Neta de Hermeto, Joyce Pascoal também enalteceu a obra do avô, mas admitiu ter um carinho especial pela canção que leva seu nome, composta em 2002: "O céu agora está do tamanho do talento dele... A música que eu mais ouvia é a que leva meu nome (risos). Ele fez uma para cada neto. E agora é manter esse legado".
'Alma de criança'
Além da exitosa trajetória artística, o espírito alegre do músico também foi ressaltado pela família. "Ele era uma pessoa maravilhosa, um ótimo avô, uma pessoa alegre, feliz. Uma alma de criança", comentou Joyce.
"A vida dele sempre foi uma festa. Não teve tristeza na vida do Hermeto. Ele transformou a tristeza em música. Nunca parou para ficar triste", complementou Fábio, adiantando que, apesar do abatimento pela perda, a atmosfera do velório também deve ganhar mais alegria, inclusive com a presença da banda Nave Mãe. "A vida dele sempre foi festa, sempre foi palco. Então por que na hora de ele ir, a gente vai ficar triste? Vamos fazer um som para ele já já aqui".
Hermeto estava internado no Hospital Samaritano Barra, na Zona Sudoeste do Rio, desde o dia 30 de agosto por causa de complicações de uma fibrose pulmonar. "A despeito de todo suporte terapêutico, o quadro se agravou nas últimas horas, evoluindo para falência múltipla dos órgãos", informa a nota do hospital.
Projeção nacional após mudança para o Rio de Janeiro
Nascido em 22 de junho de 1936, em Lagoa da Canoa, no agreste de Alagoas, Hermeto cresceu em meio às sonoridades do interior nordestino. Albino de nascença, passou a infância impossibilitado de trabalhar na lavoura, mas encontrou na música seu universo. Logo cedo aprendeu a tocar sanfona e, com ouvido absoluto, desenvolveu uma relação única com os sons da natureza e do cotidiano.
Sua carreira começou em programas de rádio e grupos regionais, mas ganhou projeção nacional nos anos 1960, quando se mudou para o Rio de Janeiro, tornando-se morador ilustre do então sub-bairro Jabour, em Senador Camará, na Zona Oeste. Na década seguinte, consolidou-se como figura central da música instrumental brasileira, com uma obra que transitava entre o choro, o jazz, a música erudita e a improvisação livre.

Hermeto ficou conhecido como 'O Bruxo' pela capacidade de transformar qualquer objeto em instrumento musical. Do barulho da água em uma chaleira ao coaxar de sapos, tudo se tornava parte de suas composições. Essa originalidade chamou atenção de artistas como Miles Davis, que gravou uma de suas composições no álbum Live-Evil (1971).

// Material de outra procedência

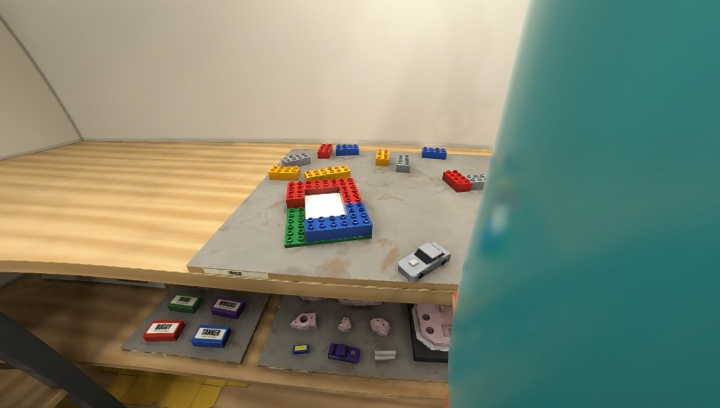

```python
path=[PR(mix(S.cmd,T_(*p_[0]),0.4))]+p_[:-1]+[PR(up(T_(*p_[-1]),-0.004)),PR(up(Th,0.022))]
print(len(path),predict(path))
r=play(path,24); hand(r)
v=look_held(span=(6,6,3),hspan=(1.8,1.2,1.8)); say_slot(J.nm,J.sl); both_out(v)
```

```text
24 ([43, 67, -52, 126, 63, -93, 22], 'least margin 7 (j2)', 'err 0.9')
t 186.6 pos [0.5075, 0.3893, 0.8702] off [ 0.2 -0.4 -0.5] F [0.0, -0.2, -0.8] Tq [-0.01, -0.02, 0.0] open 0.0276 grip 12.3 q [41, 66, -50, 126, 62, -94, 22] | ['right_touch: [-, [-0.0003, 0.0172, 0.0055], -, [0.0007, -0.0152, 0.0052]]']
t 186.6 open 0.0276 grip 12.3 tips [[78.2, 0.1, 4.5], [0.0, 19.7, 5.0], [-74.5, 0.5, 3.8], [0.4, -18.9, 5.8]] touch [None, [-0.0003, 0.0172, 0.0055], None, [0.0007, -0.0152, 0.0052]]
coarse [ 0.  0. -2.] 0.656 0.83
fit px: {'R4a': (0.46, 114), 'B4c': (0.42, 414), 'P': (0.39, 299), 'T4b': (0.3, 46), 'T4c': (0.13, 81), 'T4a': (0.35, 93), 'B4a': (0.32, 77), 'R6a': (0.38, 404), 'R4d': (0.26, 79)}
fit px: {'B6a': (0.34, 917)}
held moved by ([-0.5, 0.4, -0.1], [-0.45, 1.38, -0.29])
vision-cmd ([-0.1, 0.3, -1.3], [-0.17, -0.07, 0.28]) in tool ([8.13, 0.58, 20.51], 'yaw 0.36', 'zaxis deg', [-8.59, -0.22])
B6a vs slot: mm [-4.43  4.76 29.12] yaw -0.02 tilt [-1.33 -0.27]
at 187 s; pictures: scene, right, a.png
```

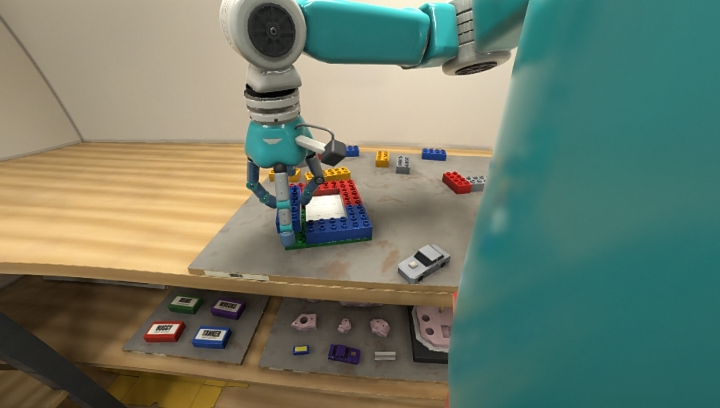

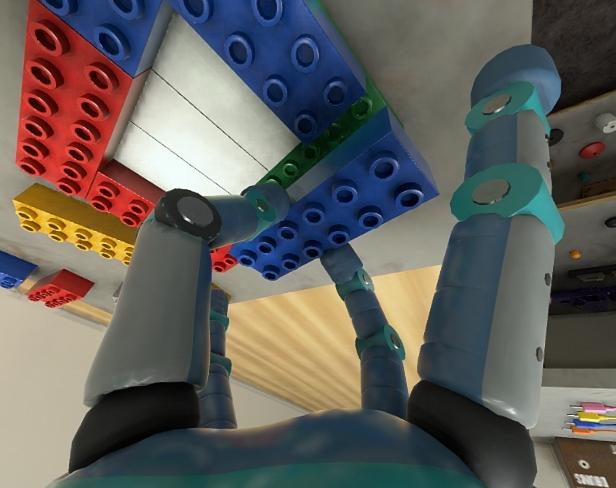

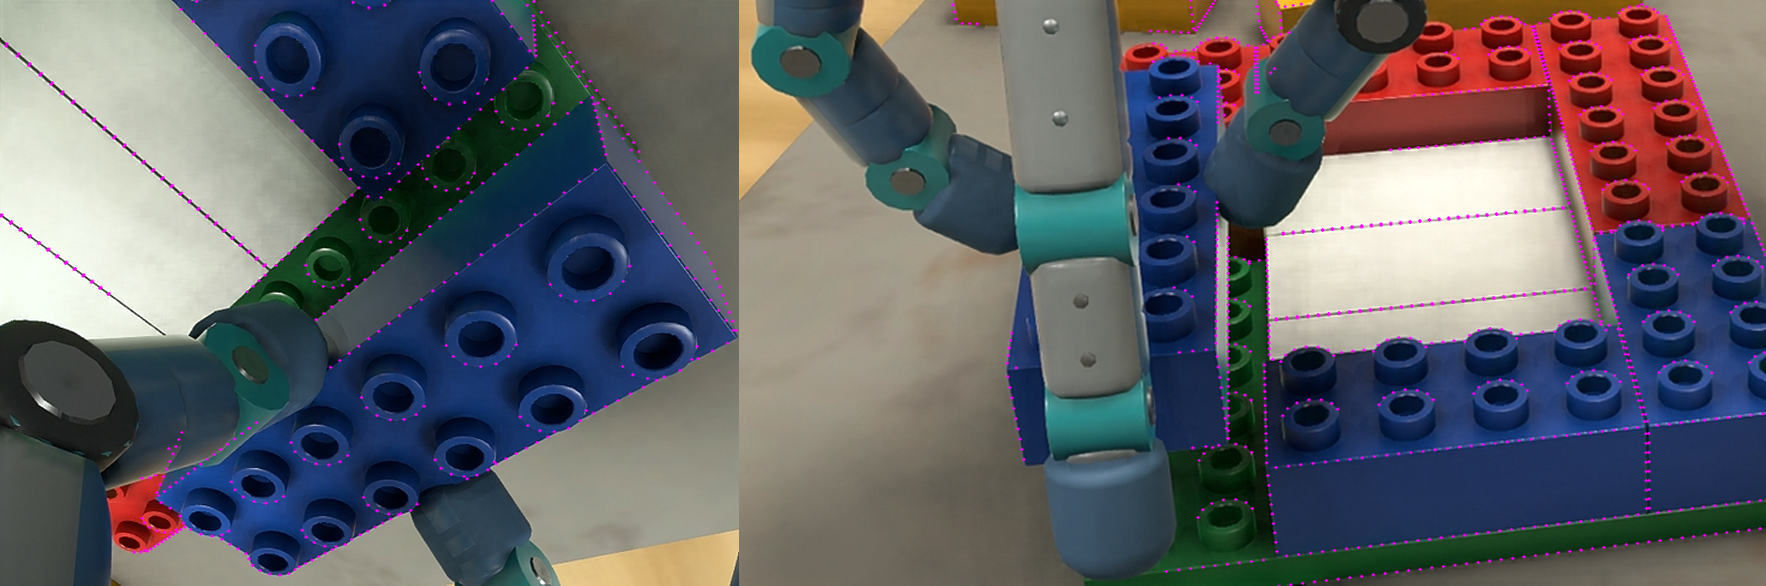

Com discos históricos como A Música Livre de Hermeto Pascoal (1973), Slaves Mass (1977) e Hermeto Pascoal e Grupo (1982), ele construiu um legado singular. Nos palcos, suas apresentações eram marcadas pela improvisação radical e pela comunhão com a plateia.

Hermeto também se destacou como arranjador e educador musical. Em 1996, realizou o feito de compor uma peça por dia durante todo o ano, projeto que resultou em mais de 400 partituras. Nos últimos anos, continuava ativo, gravando, se apresentando e transmitindo sua paixão pela música às novas gerações.